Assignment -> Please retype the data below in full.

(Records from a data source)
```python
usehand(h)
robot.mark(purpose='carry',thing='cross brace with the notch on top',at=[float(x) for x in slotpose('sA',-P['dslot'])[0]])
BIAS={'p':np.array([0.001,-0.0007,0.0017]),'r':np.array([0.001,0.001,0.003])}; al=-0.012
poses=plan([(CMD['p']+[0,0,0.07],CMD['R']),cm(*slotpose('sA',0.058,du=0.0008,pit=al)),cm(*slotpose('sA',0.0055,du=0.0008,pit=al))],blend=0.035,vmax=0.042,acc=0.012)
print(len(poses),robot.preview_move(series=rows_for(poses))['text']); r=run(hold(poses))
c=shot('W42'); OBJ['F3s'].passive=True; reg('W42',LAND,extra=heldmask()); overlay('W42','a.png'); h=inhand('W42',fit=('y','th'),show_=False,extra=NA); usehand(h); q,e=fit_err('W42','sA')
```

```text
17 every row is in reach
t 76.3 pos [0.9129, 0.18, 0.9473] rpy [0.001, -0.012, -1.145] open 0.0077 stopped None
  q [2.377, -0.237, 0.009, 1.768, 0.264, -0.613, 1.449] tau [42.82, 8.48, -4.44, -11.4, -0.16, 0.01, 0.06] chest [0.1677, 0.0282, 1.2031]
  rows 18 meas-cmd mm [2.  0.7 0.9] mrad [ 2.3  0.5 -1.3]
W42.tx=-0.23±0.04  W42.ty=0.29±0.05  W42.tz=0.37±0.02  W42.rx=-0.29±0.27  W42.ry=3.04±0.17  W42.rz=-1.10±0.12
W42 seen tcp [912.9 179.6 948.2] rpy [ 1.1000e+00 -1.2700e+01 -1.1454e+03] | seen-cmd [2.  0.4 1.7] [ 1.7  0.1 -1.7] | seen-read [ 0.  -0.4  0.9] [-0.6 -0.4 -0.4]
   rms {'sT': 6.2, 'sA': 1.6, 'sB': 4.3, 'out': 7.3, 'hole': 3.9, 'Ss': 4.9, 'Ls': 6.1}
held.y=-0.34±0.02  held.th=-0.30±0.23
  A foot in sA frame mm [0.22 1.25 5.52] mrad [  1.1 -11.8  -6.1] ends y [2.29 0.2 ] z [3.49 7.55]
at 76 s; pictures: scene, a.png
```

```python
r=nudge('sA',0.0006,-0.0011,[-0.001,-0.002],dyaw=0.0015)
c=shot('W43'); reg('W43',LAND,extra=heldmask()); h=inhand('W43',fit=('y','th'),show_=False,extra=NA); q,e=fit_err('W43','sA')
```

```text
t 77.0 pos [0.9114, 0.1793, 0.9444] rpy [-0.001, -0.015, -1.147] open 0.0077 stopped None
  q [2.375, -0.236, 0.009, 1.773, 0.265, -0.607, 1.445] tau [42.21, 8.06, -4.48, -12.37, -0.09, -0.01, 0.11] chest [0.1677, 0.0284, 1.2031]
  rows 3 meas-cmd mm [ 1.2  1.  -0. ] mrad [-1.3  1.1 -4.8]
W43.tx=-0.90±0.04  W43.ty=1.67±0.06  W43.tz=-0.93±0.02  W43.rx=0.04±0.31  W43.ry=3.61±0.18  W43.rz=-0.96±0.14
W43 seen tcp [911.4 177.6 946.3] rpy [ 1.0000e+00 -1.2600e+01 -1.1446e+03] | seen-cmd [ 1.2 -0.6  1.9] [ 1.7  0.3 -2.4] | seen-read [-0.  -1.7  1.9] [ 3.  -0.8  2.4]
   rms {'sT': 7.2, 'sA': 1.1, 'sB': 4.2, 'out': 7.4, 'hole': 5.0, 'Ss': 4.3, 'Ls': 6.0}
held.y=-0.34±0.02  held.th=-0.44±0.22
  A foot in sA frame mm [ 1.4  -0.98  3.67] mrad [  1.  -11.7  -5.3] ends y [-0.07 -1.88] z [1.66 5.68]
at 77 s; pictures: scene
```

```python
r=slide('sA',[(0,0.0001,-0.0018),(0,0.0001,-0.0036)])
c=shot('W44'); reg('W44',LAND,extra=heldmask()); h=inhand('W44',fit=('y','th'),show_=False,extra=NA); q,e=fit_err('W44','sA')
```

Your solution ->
```python
usehand(h)
robot.mark(purpose='carry',thing='cross brace with the notch on top',at=[float(x) for x in slotpose('sA',-P['dslot'])[0]])
BIAS={'p':np.array([0.001,-0.0007,0.0017]),'r':np.array([0.001,0.001,0.003])}; al=-0.012
poses=plan([(CMD['p']+[0,0,0.07],CMD['R']),cm(*slotpose('sA',0.058,du=0.0008,pit=al)),cm(*slotpose('sA',0.0055,du=0.0008,pit=al))],blend=0.035,vmax=0.042,acc=0.012)
print(len(poses),robot.preview_move(series=rows_for(poses))['text']); r=run(hold(poses))
c=shot('W42'); OBJ['F3s'].passive=True; reg('W42',LAND,extra=heldmask()); overlay('W42','a.png'); h=inhand('W42',fit=('y','th'),show_=False,extra=NA); usehand(h); q,e=fit_err('W42','sA')
```

```text
17 every row is in reach
t 76.3 pos [0.9129, 0.18, 0.9473] rpy [0.001, -0.012, -1.145] open 0.0077 stopped None
  q [2.377, -0.237, 0.009, 1.768, 0.264, -0.613, 1.449] tau [42.82, 8.48, -4.44, -11.4, -0.16, 0.01, 0.06] chest [0.1677, 0.0282, 1.2031]
  rows 18 meas-cmd mm [2.  0.7 0.9] mrad [ 2.3  0.5 -1.3]
W42.tx=-0.23±0.04  W42.ty=0.29±0.05  W42.tz=0.37±0.02  W42.rx=-0.29±0.27  W42.ry=3.04±0.17  W42.rz=-1.10±0.12
W42 seen tcp [912.9 179.6 948.2] rpy [ 1.1000e+00 -1.2700e+01 -1.1454e+03] | seen-cmd [2.  0.4 1.7] [ 1.7  0.1 -1.7] | seen-read [ 0.  -0.4  0.9] [-0.6 -0.4 -0.4]
   rms {'sT': 6.2, 'sA': 1.6, 'sB': 4.3, 'out': 7.3, 'hole': 3.9, 'Ss': 4.9, 'Ls': 6.1}
held.y=-0.34±0.02  held.th=-0.30±0.23
  A foot in sA frame mm [0.22 1.25 5.52] mrad [  1.1 -11.8  -6.1] ends y [2.29 0.2 ] z [3.49 7.55]
at 76 s; pictures: scene, a.png
```

```python
r=nudge('sA',0.0006,-0.0011,[-0.001,-0.002],dyaw=0.0015)
c=shot('W43'); reg('W43',LAND,extra=heldmask()); h=inhand('W43',fit=('y','th'),show_=False,extra=NA); q,e=fit_err('W43','sA')
```

```text
t 77.0 pos [0.9114, 0.1793, 0.9444] rpy [-0.001, -0.015, -1.147] open 0.0077 stopped None
  q [2.375, -0.236, 0.009, 1.773, 0.265, -0.607, 1.445] tau [42.21, 8.06, -4.48, -12.37, -0.09, -0.01, 0.11] chest [0.1677, 0.0284, 1.2031]
  rows 3 meas-cmd mm [ 1.2  1.  -0. ] mrad [-1.3  1.1 -4.8]
W43.tx=-0.90±0.04  W43.ty=1.67±0.06  W43.tz=-0.93±0.02  W43.rx=0.04±0.31  W43.ry=3.61±0.18  W43.rz=-0.96±0.14
W43 seen tcp [911.4 177.6 946.3] rpy [ 1.0000e+00 -1.2600e+01 -1.1446e+03] | seen-cmd [ 1.2 -0.6  1.9] [ 1.7  0.3 -2.4] | seen-read [-0.  -1.7  1.9] [ 3.  -0.8  2.4]
   rms {'sT': 7.2, 'sA': 1.1, 'sB': 4.2, 'out': 7.4, 'hole': 5.0, 'Ss': 4.3, 'Ls': 6.0}
held.y=-0.34±0.02  held.th=-0.44±0.22
  A foot in sA frame mm [ 1.4  -0.98  3.67] mrad [  1.  -11.7  -5.3] ends y [-0.07 -1.88] z [1.66 5.68]
at 77 s; pictures: scene
```

```python
r=slide('sA',[(0,0.0001,-0.0018),(0,0.0001,-0.0036)])
c=shot('W44'); reg('W44',LAND,extra=heldmask()); h=inhand('W44',fit=('y','th'),show_=False,extra=NA); q,e=fit_err('W44','sA')
```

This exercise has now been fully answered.